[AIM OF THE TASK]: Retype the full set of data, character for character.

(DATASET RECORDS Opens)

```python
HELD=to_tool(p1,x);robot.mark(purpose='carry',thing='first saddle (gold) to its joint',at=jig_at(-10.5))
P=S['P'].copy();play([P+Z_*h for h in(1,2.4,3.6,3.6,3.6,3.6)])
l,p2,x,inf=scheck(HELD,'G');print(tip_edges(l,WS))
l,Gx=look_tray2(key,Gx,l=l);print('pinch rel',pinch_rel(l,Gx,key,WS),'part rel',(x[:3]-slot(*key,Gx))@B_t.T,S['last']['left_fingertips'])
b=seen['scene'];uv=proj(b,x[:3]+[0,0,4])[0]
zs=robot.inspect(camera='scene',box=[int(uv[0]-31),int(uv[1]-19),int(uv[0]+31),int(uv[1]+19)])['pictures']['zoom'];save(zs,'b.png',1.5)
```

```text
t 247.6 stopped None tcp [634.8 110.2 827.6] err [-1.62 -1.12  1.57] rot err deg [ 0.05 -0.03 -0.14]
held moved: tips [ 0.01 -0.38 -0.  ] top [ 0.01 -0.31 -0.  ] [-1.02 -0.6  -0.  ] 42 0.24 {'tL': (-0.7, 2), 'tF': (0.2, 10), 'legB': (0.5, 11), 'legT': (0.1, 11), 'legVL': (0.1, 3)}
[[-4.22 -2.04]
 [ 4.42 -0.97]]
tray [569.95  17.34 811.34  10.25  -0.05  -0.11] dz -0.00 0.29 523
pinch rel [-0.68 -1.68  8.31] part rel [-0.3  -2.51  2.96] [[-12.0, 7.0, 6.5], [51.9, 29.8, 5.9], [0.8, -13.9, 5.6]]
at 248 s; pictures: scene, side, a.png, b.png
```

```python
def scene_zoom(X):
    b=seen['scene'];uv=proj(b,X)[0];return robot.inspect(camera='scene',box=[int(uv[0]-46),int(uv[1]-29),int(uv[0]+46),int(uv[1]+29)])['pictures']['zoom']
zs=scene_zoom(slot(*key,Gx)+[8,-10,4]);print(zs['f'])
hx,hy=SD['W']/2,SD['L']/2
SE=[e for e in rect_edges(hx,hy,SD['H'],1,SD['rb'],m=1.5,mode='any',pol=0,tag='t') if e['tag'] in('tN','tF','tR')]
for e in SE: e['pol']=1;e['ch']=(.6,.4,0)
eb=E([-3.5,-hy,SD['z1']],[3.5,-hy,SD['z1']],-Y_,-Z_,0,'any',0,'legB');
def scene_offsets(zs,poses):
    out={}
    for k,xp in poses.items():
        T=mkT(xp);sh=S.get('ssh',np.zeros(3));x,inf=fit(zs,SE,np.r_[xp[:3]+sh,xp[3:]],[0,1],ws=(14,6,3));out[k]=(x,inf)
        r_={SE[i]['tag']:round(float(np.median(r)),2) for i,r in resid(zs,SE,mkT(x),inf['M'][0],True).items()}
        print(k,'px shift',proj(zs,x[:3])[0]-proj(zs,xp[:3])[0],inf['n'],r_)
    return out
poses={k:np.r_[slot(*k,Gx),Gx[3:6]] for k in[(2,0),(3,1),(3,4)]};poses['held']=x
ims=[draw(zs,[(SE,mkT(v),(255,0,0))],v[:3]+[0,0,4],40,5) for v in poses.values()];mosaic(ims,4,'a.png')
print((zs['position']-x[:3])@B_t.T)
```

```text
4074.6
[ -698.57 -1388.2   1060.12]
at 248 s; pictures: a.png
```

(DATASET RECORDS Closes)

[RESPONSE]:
```python
HELD=to_tool(p1,x);robot.mark(purpose='carry',thing='first saddle (gold) to its joint',at=jig_at(-10.5))
P=S['P'].copy();play([P+Z_*h for h in(1,2.4,3.6,3.6,3.6,3.6)])
l,p2,x,inf=scheck(HELD,'G');print(tip_edges(l,WS))
l,Gx=look_tray2(key,Gx,l=l);print('pinch rel',pinch_rel(l,Gx,key,WS),'part rel',(x[:3]-slot(*key,Gx))@B_t.T,S['last']['left_fingertips'])
b=seen['scene'];uv=proj(b,x[:3]+[0,0,4])[0]
zs=robot.inspect(camera='scene',box=[int(uv[0]-31),int(uv[1]-19),int(uv[0]+31),int(uv[1]+19)])['pictures']['zoom'];save(zs,'b.png',1.5)
```

```text
t 247.6 stopped None tcp [634.8 110.2 827.6] err [-1.62 -1.12  1.57] rot err deg [ 0.05 -0.03 -0.14]
held moved: tips [ 0.01 -0.38 -0.  ] top [ 0.01 -0.31 -0.  ] [-1.02 -0.6  -0.  ] 42 0.24 {'tL': (-0.7, 2), 'tF': (0.2, 10), 'legB': (0.5, 11), 'legT': (0.1, 11), 'legVL': (0.1, 3)}
[[-4.22 -2.04]
 [ 4.42 -0.97]]
tray [569.95  17.34 811.34  10.25  -0.05  -0.11] dz -0.00 0.29 523
pinch rel [-0.68 -1.68  8.31] part rel [-0.3  -2.51  2.96] [[-12.0, 7.0, 6.5], [51.9, 29.8, 5.9], [0.8, -13.9, 5.6]]
at 248 s; pictures: scene, side, a.png, b.png
```

```python
def scene_zoom(X):
    b=seen['scene'];uv=proj(b,X)[0];return robot.inspect(camera='scene',box=[int(uv[0]-46),int(uv[1]-29),int(uv[0]+46),int(uv[1]+29)])['pictures']['zoom']
zs=scene_zoom(slot(*key,Gx)+[8,-10,4]);print(zs['f'])
hx,hy=SD['W']/2,SD['L']/2
SE=[e for e in rect_edges(hx,hy,SD['H'],1,SD['rb'],m=1.5,mode='any',pol=0,tag='t') if e['tag'] in('tN','tF','tR')]
for e in SE: e['pol']=1;e['ch']=(.6,.4,0)
eb=E([-3.5,-hy,SD['z1']],[3.5,-hy,SD['z1']],-Y_,-Z_,0,'any',0,'legB');
def scene_offsets(zs,poses):
    out={}
    for k,xp in poses.items():
        T=mkT(xp);sh=S.get('ssh',np.zeros(3));x,inf=fit(zs,SE,np.r_[xp[:3]+sh,xp[3:]],[0,1],ws=(14,6,3));out[k]=(x,inf)
        r_={SE[i]['tag']:round(float(np.median(r)),2) for i,r in resid(zs,SE,mkT(x),inf['M'][0],True).items()}
        print(k,'px shift',proj(zs,x[:3])[0]-proj(zs,xp[:3])[0],inf['n'],r_)
    return out
poses={k:np.r_[slot(*k,Gx),Gx[3:6]] for k in[(2,0),(3,1),(3,4)]};poses['held']=x
ims=[draw(zs,[(SE,mkT(v),(255,0,0))],v[:3]+[0,0,4],40,5) for v in poses.values()];mosaic(ims,4,'a.png')
print((zs['position']-x[:3])@B_t.T)
```

```text
4074.6
[ -698.57 -1388.2   1060.12]
at 248 s; pictures: a.png
```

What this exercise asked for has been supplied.